This patch adds limited support in ValueTracking for inferring known bits of a value from conditional expressions which must be true to reach the instruction we're trying to optimize. At this time, the feature is off by default. Once landed, I'm hoping for feedback from others on both profitability and compile time impact.

Forms of conditional value propagation have been tried in LLVM before and have failed due to compile time problems. In an attempt to side step that, this patch only considers conditions where the edge leaving the branch dominates the context instruction. Rather than walking back along the dominator tree for every value/context instruction pair, we only consider uses of the value itself when searching for useful conditions. It's also limited to only the first level call in the known bits recursion search.

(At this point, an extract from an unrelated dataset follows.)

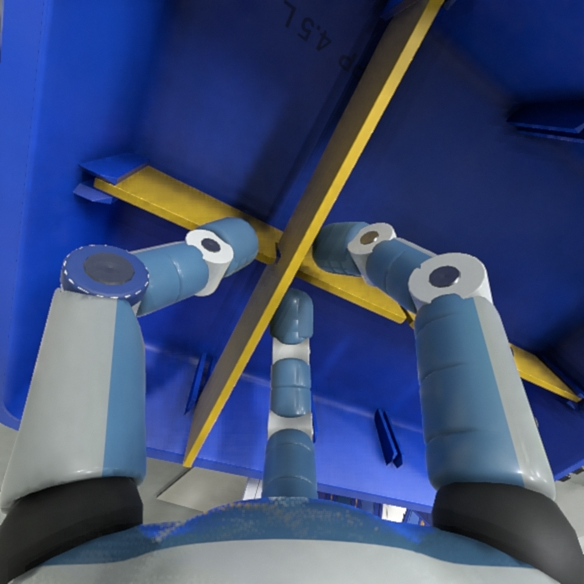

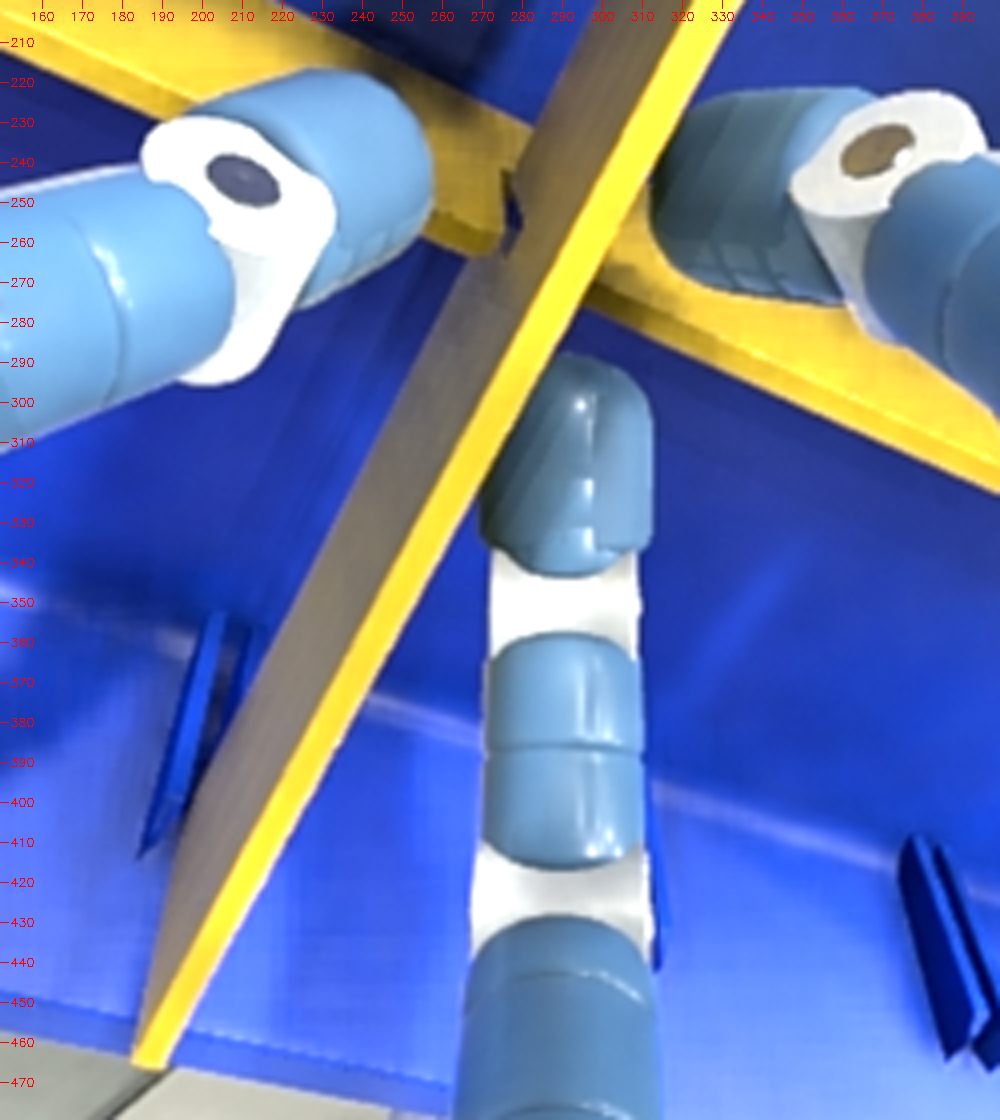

Even with these restrictions, it handles many interesting cases:

  • Early exits from functions
  • Early exits from loops (for context instructions in the loop and after the check)
  • Conditions which control entry into loops, including multi-version loops (such as those produced during vectorization, IRCE, loop unswitch, etc..)

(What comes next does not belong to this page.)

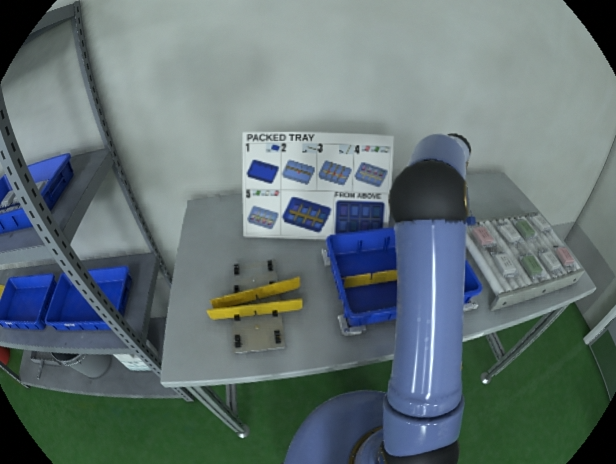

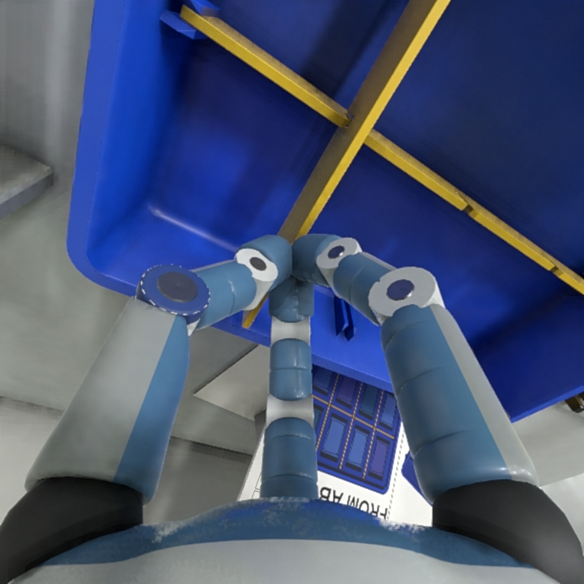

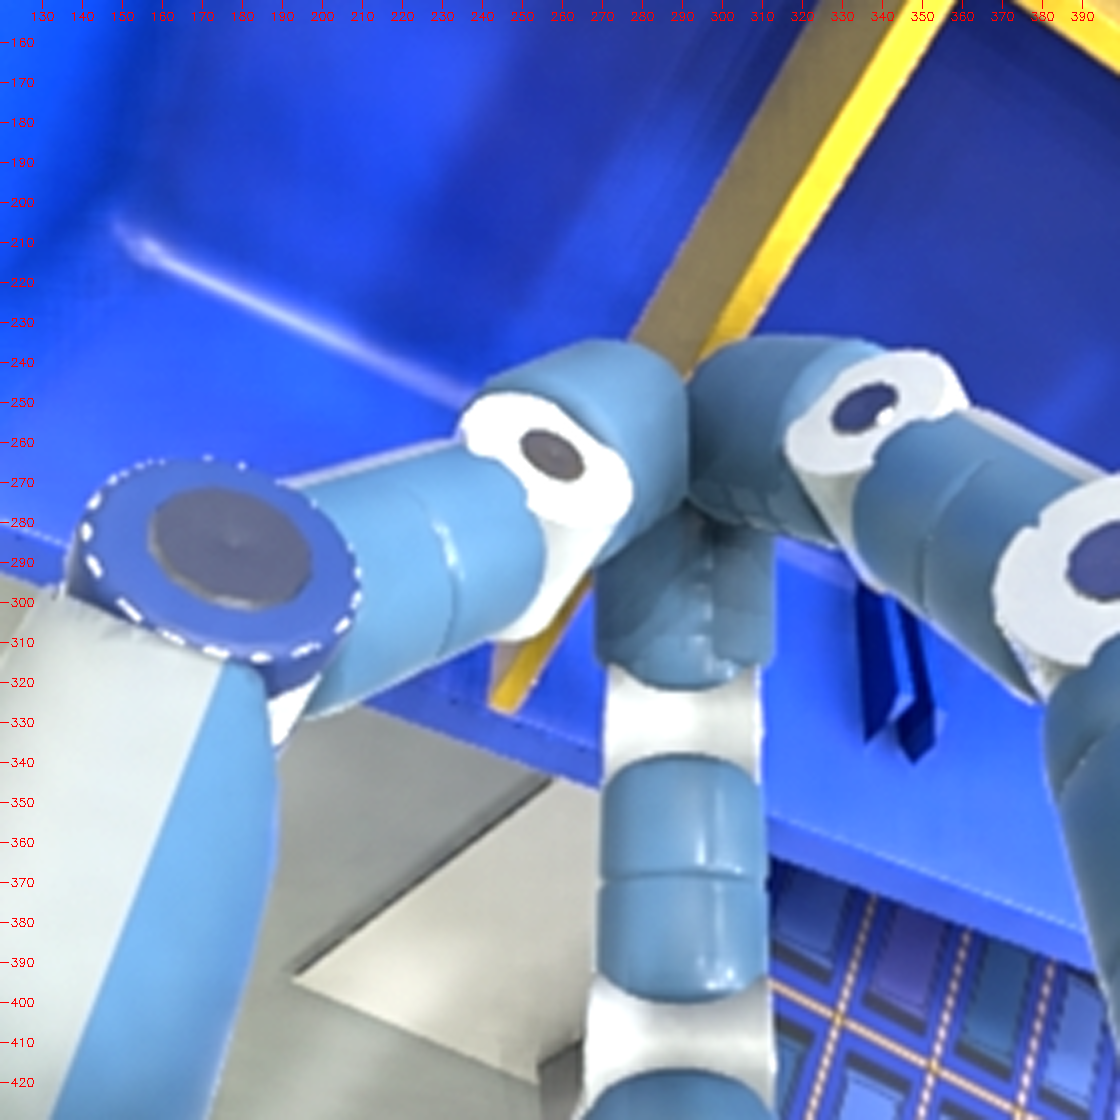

Possible applications include optimizing using information provided by constructs such as: preconditions, assumptions, null checks, & range checks.

When compiling sqlite3.c (using a Release+Asserts build), I get the following timings:
-instcombine -value-tracking-dom-conditions=1: 0.788s-0.793
-instcombine -value-tracking-dom-conditions=0: 0.771-0.773
-O3 -value-tracking-dom-conditions=1: 14.993-15.391
-O3 -value-tracking-dom-conditions=0: 14.961-14.984

There is some slightly slow down in instcombine, but the difference in the O3 times are essentially noise. I measured an outlier (which I discarded in the above) of 16.408 for "-O3 -value-tracking-dom-conditions=0".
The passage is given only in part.